Central to TR’s efforts would be calling Corporate America back to the nation-building role that it played so well in the past, building factories in the United States, developing our workforce, and securing what would become known as the Arsenal of Democracy. In a dangerous world, safeguarding America takes priority over allowing Big Business to ship its operations overseas, hand over its best technology to China, move increasingly into financial services, and slash millions of Americans from its payrolls — all in the name of short-term profits.
It’s no coincidence that the United States has weakened economically, politically, militarily, strategically, and socially at the same time that Corporate America — while cozying up to the globalists and transnationalists — enjoys record profits (about 14 percent of national income, an all-time high) and sits on unprecedented cash reserves of nearly $1.5 trillion.
Conservatives should have no reservations about demanding that U.S. companies advance American ends.

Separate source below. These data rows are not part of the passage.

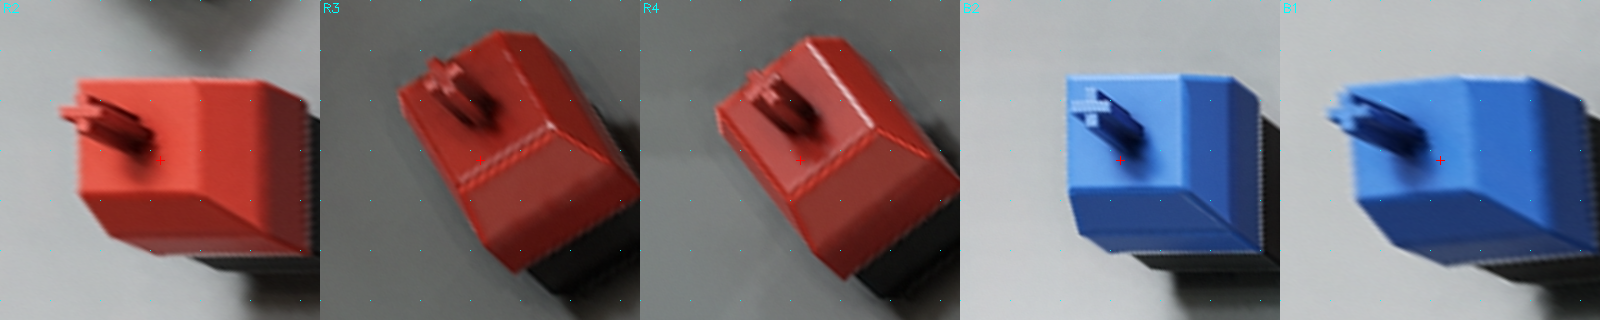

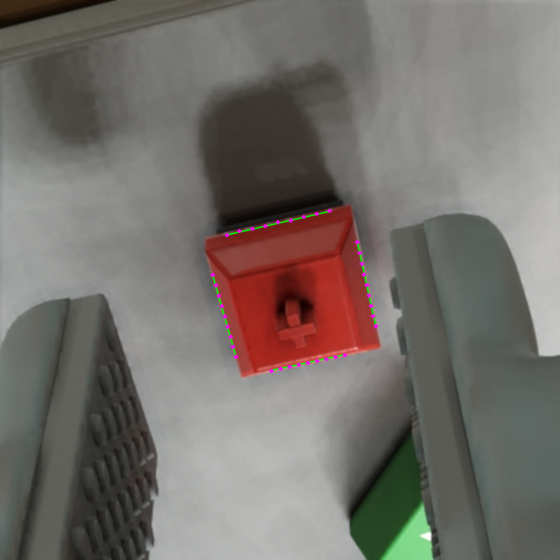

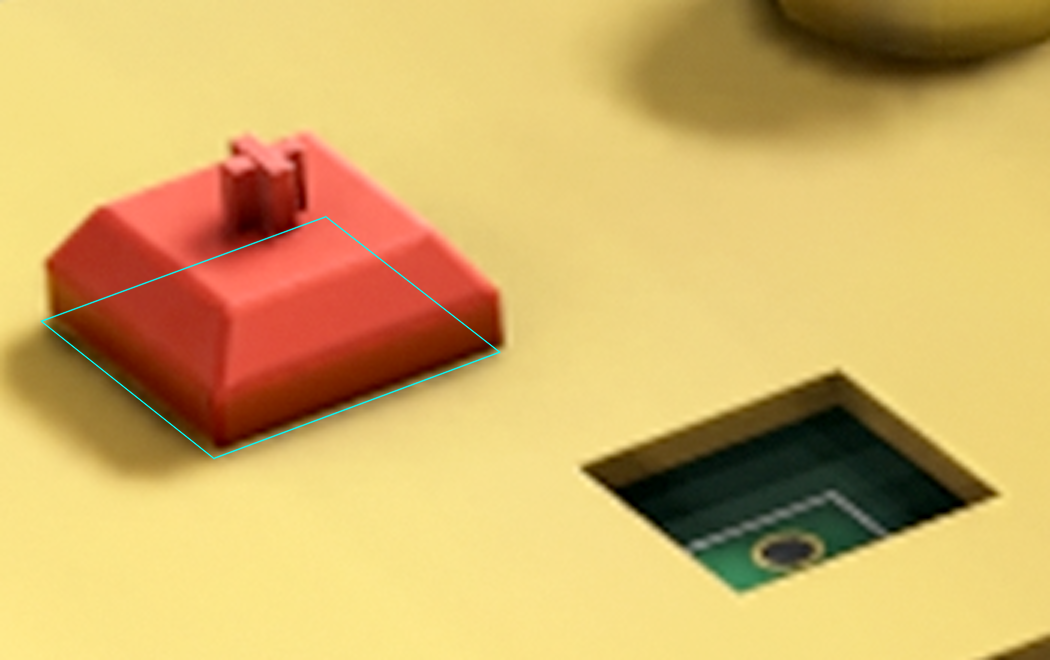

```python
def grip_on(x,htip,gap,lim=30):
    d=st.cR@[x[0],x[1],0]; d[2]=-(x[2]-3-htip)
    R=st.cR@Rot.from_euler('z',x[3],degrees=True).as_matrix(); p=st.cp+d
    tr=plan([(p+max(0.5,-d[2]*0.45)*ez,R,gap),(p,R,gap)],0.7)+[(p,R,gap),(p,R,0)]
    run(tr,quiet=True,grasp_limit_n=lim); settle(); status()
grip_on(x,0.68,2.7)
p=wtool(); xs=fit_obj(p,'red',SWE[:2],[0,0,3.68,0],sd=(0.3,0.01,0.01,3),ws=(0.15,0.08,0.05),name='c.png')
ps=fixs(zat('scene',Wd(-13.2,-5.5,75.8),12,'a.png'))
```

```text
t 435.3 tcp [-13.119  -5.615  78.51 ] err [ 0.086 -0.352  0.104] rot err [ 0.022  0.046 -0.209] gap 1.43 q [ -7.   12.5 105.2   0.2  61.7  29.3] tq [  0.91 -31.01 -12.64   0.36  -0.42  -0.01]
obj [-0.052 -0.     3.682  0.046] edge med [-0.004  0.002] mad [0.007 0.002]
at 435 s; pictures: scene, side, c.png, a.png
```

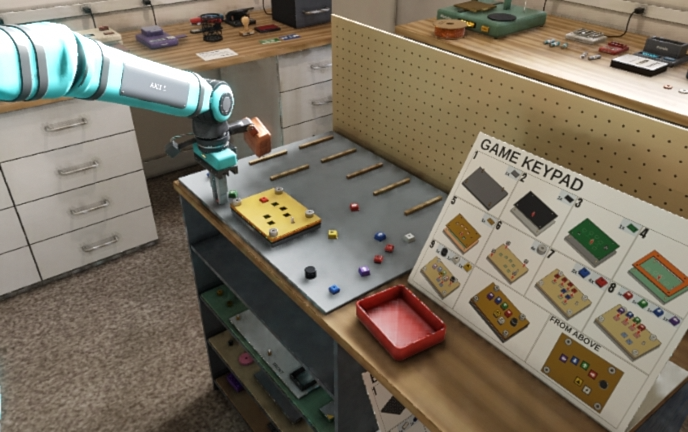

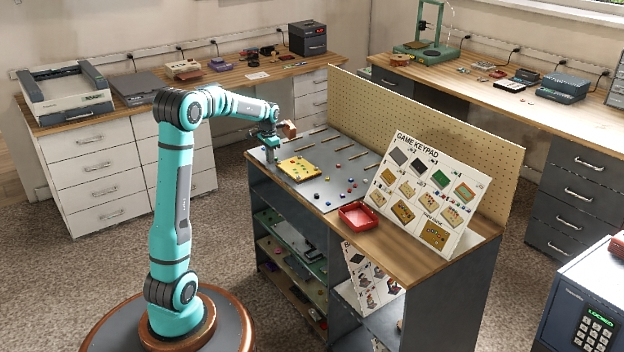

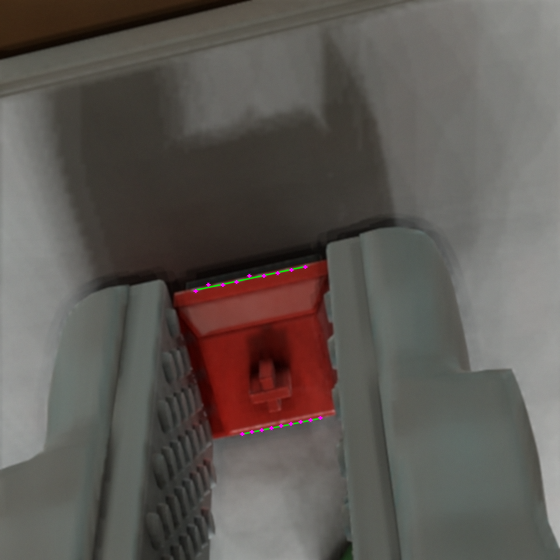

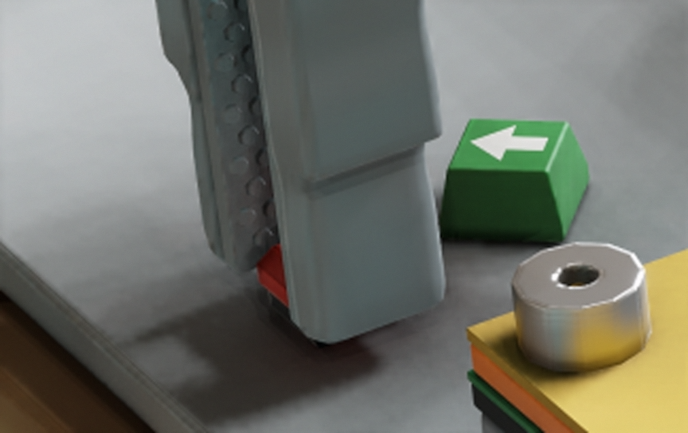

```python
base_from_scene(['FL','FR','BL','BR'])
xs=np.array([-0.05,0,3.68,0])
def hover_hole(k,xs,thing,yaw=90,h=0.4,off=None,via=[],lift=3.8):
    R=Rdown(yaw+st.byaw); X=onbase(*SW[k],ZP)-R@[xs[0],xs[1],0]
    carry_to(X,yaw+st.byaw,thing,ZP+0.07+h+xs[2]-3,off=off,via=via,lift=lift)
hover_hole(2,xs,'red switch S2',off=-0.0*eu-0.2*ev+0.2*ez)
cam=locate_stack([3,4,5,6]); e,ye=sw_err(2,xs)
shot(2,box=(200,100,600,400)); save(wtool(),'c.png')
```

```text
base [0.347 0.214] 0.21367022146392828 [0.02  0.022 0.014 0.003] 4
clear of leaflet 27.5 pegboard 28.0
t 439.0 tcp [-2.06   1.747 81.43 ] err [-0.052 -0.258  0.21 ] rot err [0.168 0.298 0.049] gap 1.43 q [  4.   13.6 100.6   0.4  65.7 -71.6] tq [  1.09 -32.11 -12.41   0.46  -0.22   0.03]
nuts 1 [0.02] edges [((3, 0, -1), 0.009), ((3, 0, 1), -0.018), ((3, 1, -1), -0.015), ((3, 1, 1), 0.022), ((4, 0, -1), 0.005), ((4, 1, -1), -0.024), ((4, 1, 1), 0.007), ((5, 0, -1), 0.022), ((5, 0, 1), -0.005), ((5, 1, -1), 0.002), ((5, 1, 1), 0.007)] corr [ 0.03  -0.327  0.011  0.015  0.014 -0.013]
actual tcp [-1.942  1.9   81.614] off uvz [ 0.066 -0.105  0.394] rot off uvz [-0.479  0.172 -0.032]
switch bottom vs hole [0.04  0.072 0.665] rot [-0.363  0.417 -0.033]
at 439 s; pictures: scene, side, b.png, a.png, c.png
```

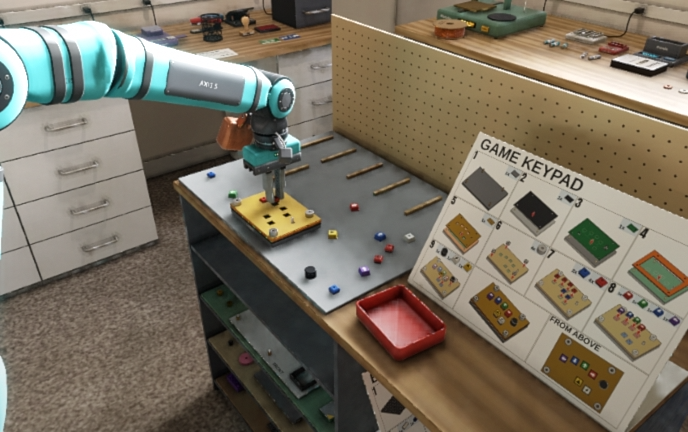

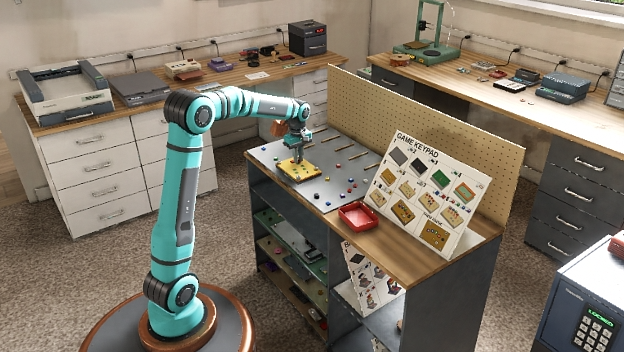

As TR understood, joint-stock corporations are “artificial bodies” with special legal privileges and, therefore, do not share the rights of citizens. “Great corporations exist only because they are created and safeguarded by our institutions,” TR reminded Congress, “and it is therefore our right and our duty to see that they work in harmony with these institutions.”
Restoring harmony with American ideals demands leadership and vision. We could encourage the Fortune 500 to bring their operations back home by declaring the entire United States a Jack Kemp–style enterprise zone: a pro-growth and pro-business haven boasting a competitive 10 percent corporate tax rate, tort reform protecting industry from trial-lawyer plundering of profits, relief from the diversity police, iron-clad protections of U.S. intellectual property from foreign assaults, and a moratorium on environmental-impact statements and the enforcement of the Endangered Species Act.
Moreover, we could build a new generation of safe nuclear-power plants offering cheap and plentiful electricity to factories and startups in the Heartland. And we could ensure a robust market for made-in-the-USA goods by instituting a 100 percent domestic-content requirement for all Pentagon procurement contracts and mandating that all public-transportation construction and renovation projects use American-made supplies and materials.
In exchange for these incentives, corporations would agree to rapidly expand the U.S. job market while taking seriously their responsibilities to the American workforce by upholding the TR-style social contract and dramatically curtailing the rampant abuse of 1099 contracting and third-party staffing agencies.
Since the Industrial Revolution, we’ve never been a nation of self-employed peddlers. In chartering nationwide corporations, it’s not too much to ask these enterprises to fortify the U.S. economy by creating productive, well-paying, and secure jobs for their fellow Americans who consume the goods and services they create.
This was the essence of TR’s Square Deal and the “American Way” that emerged during World War II and lasted into the presidency of Ronald Reagan. Their renewal offers the only hope that a hollowed-out America can regain her strength — and survive the 21st century.